Jakarta - Angka perceraian di Indonesia terus mengalami peningkatan yang mencapai sekitar angka 300 ribu kasus setiap tahun, Menteri Agama RI, Prof. Dr. KH. Nasaruddin Umar, menyatakan untuk mengatasi lonjakan perceraian, Menag yang juga menjabat Ketua Umum BP4 masa bakti 2024–2029 itu mengumumkan langkah strategis: mulai tahun 2025, seluruh pasangan calon pengantin diwajibkan mengikuti bimbingan pranikah.
“Kami menemukan korelasi signifikan antara bimbingan pernikahan dan ketahanan keluarga. Mereka yang mengikuti bimbingan cenderung memiliki pernikahan yang lebih stabil, tidak rentan terhadap perceraian, KDRT, bahkan lebih siap dalam menghadapi tantangan mengasuh anak, termasuk mencegah stunting,” ujar Nasaruddin saat membuka Rakernas Badan Penasihatan Pembinaan dan Pelestarian Perkawinan (BP4) tahun 2025 di Jakarta, Selasa (22/4/2025).

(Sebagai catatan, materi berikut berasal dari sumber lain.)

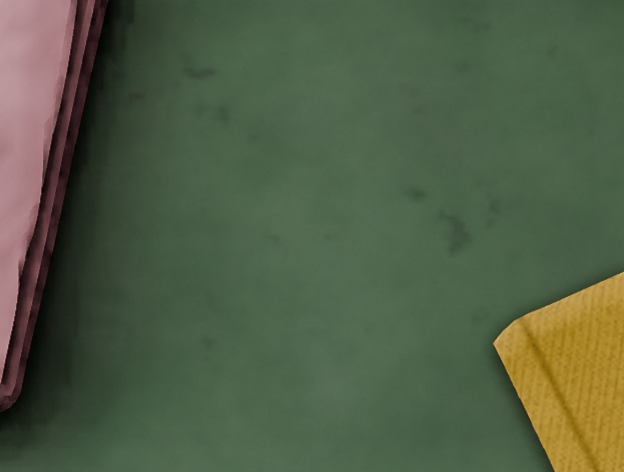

Menag juga menghimbau agar para hakim di pengadilan agama lebih selektif dalam mengabulkan permohonan cerai.
“Jangan terlalu gampang menceraikan orang. Selama masih bisa diberikan penasihatan dan pembinaan, itu harus diupayakan. Perceraian itu dampaknya luas, terutama pada anak dan struktur sosial masyarakat,” katanya.
Salah satu temuan mencengangkan yang diungkap Menag adalah meningkatnya kasus perceraian akibat judi online. Ia menyebut, sebelum maraknya judi daring, pada 2019 angka perceraian akibat faktor ini hanya sekitar 1.000 kasus. Namun dalam data terbaru yang dikantongi Kemenag, jumlah tersebut melonjak menjadi lebih dari 4.000 kasus.

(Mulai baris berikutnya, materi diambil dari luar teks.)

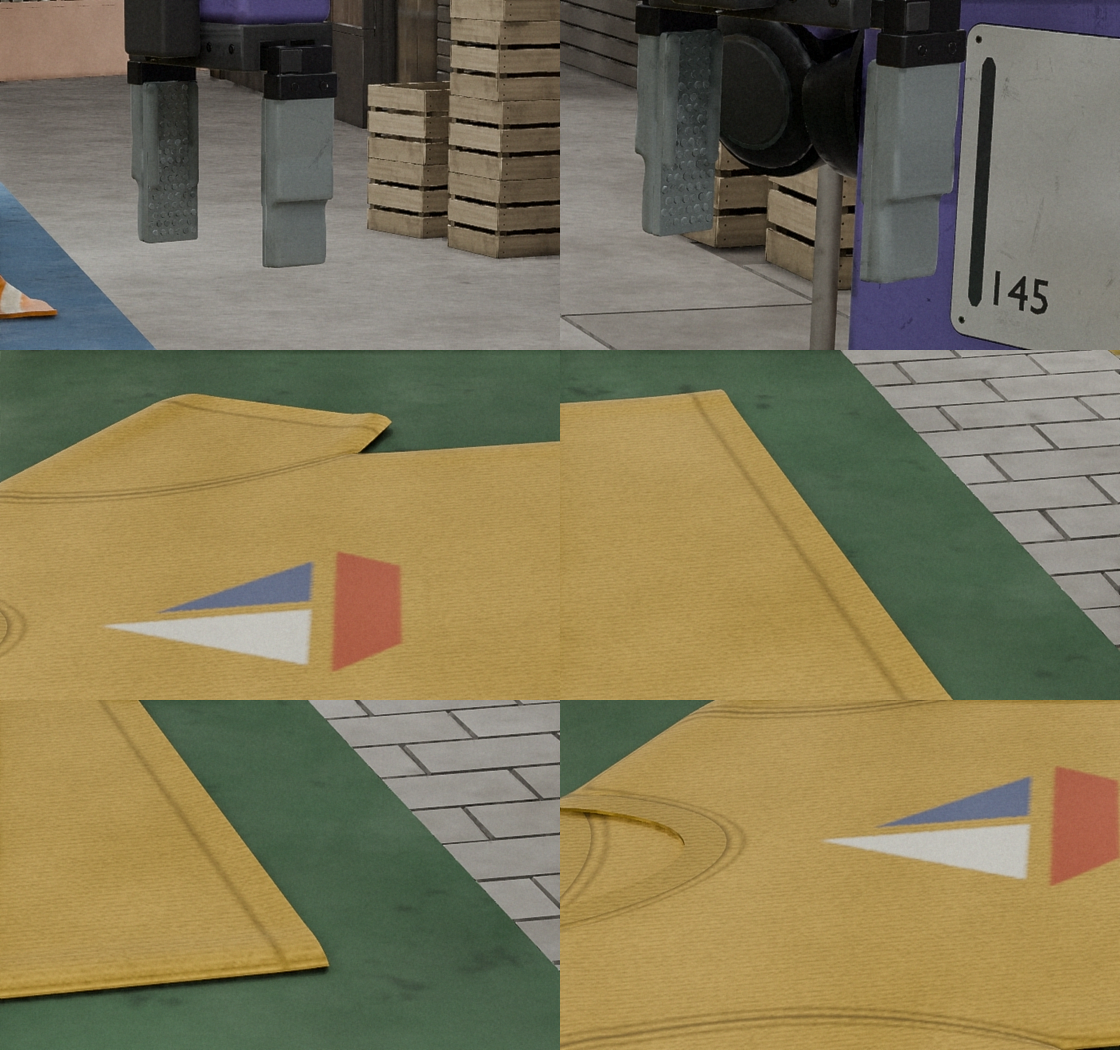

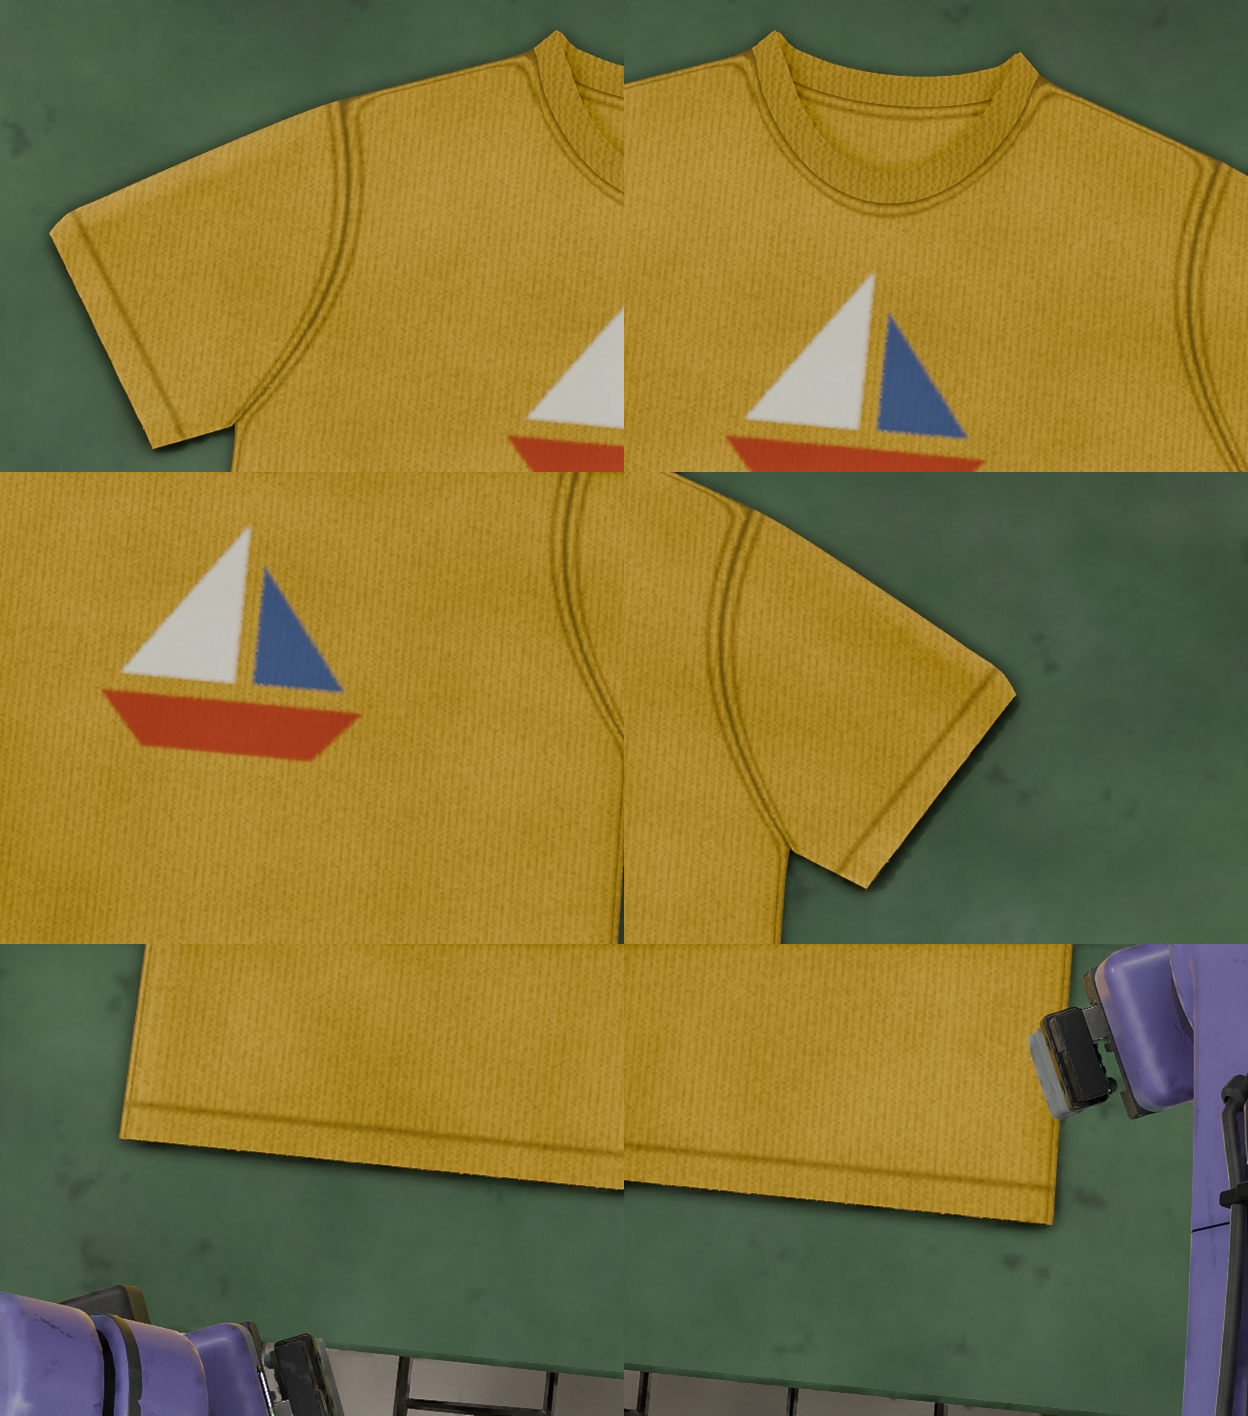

“Judi online sekarang menjadi faktor dominan penyebab perceraian. Tahun 2019 hanya sekitar seribuan. Tapi kemarin, datanya menunjukkan perceraian karena judi online mencapai lebih dari empat ribu. Ini yang terdata, bisa jadi lebih banyak yang tak tercatat,” paparnya.
Selain judi online, Menag juga menyoroti penyebab lain yang turut merapuhkan rumah tangga, seperti perselingkuhan, campur tangan orang ketiga, masalah ekonomi, kekerasan dalam rumah tangga (KDRT), hingga perbedaan agama. Ia menekankan bahwa semua persoalan ini berakar dari lemahnya pengamalan nilai-nilai agama dalam keluarga.
“Tidak ada keluarga yang kokoh tanpa anggota keluarga yang kokoh dalam memegang prinsip agama,” ucap Menag.
Nasarudim menegaskan mempertahankan keutuhan keluarga adalah bentuk jihad di masa kini.
“Jihad kita saat ini adalah menurunkan angka perceraian di Indonesia, sebagaimana keberhasilan BP4 di masa lalu yang mampu menekan lonjakan perceraian secara signifikan,” ujar Menag dalam sambutannya.
Dengan mengusung tema “Dengan Cinta Menuju Keluarga Bahagia”, Rakernas BP4 tahun ini mengangkat urgensi penguatan institusi keluarga di tengah tantangan zaman. Menag Nasaruddin menyebut perceraian kini tidak hanya meningkat, tapi juga diiringi penurunan angka pernikahan—sebuah kondisi yang ia sebut sebagai ancaman serius bagi masa depan bangsa.
“Perceraian meningkat, perkawinan mulai menurun. Ini bukan soal kecil. Dalam Al-Qur’an, ayat-ayat lebih banyak bicara tentang keutuhan rumah tangga, bukan tentang negara. Artinya, negara yang kuat harus dimulai dari keluarga yang kuat,” tambahnya.